Palehoof: There are a couple of ways I can go with that and I’m usually satisfied with any one of them. Most commonly I think that people who are asking questions are asking them sincerely because they’re not aware of the situation or are interested in the answer. In that case I think everyone deserves to get an answer to their question.
There’s no level, there’s no class, there’s no server that guarantees perfect knowledge of the game. You might meet a level 80 who doesn’t know where Mankrik’s wife is and that’s not stupid, that’s just ‘that guy never did that quest’. If a level 80 Knight-Captain was to ask where Mankrik’s wife is I will absolutely tell them where she is and suggest that if you read the quest text it’ll direct you to her.
Meanwhile there will be three other pages of people telling them how retarded they are but they’re not. Maybe this is their first horde character, alliance don’t do that quest. In many cases I think questions being asked come from a sincere place – they wanna know why this is, or how this is done. No matter how angry they are they’re going to get their answer from somewhere.
Of Avatars and MvP Fame…well…kinda
Saate: Did you get to pick your forum avatar?
Palehoof: No unfortunately not. When the MvP program first started in November of 2005 MvP’s got a light blue font and no avatar. We were told we would be getting an avatar in the near future but you know how that can be, the ‘near future’ is a very subjective term.
So for some time were were all posting with the standard avatar just with a light blue font. They redid the forum hierarchy maybe a year… year and a half later, I forget, and I think we got the avatar a little earlier than that. I don’t think we’re entitled to pick our own but if we were I think I’d pick a mechanical toad or some kind of cybernetic tauren I’m sure. The devilsaur is pretty cool though, I call him Dino-bob the Avasaur.
Saate: When you’re in-game and doing your various things, do people often realise you’re THAT Palehoof? Do you have a big reputation on the server?
Palehoof: I’ve been on the server since the day it opened so I like to think I have a reputation more for myself than for the forum participation. I do ocassionally join a PUG and someone will say ‘Oh, hey its our MvP’.
I have to remind them that ‘hey P stands for Poster and not Player!’. As I often say I consider myself a good hunter but I am by no means an exceptional one and I would never recommend my own talent spec or my choices as a hunter as things that people SHOULD do.
There are many things I do as a hunter that I would say work for ME and that I’d recommend but I certainly dont like being announced as an MvP in a pug. It sets up all sorts of unpleasant expectations.
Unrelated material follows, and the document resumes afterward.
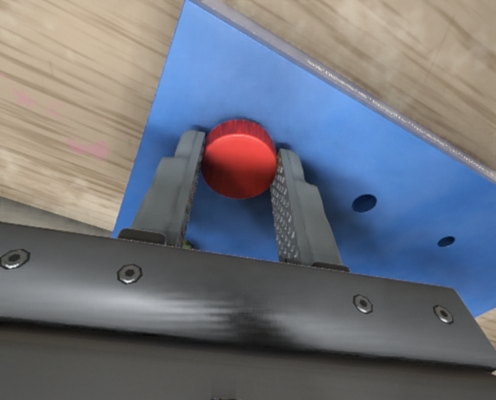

I have a sense when I’m on the forum that in many cases I’m arguing with the same two dozen people and being praised by the same two dozen people. Especially the general forum, it moves so fast that it’s kinda hard to get a sense of it but if you really pay attention the general forum moves fast because the same people are participating in most of the threads.
So you get people who…you really know each other as far as the forums go. There’s less of a sense that you’re involved in a community of 11 million other people and me and the 14-16…I’m not really sure exactly at this point…lets say the other 20 MvP’s….There’s 20 of us out of the 11 million people who play the game. So I never have an expectation that people will know my name.
Thanks very much for taking the time to meet with us!
August 28th, 2009 on 2:00 pm
Great interview!
August 29th, 2009 on 3:05 pm
Reall cool interview! I’ve always liked Palehoof’s threads and his responses to people and it was actually a thread he posted about this site that got me interested and here i am :P
December 2nd, 2009 on 3:16 am
Awesome interview and a great idea. I’d love to see some more MVP Interviews, this was so cool.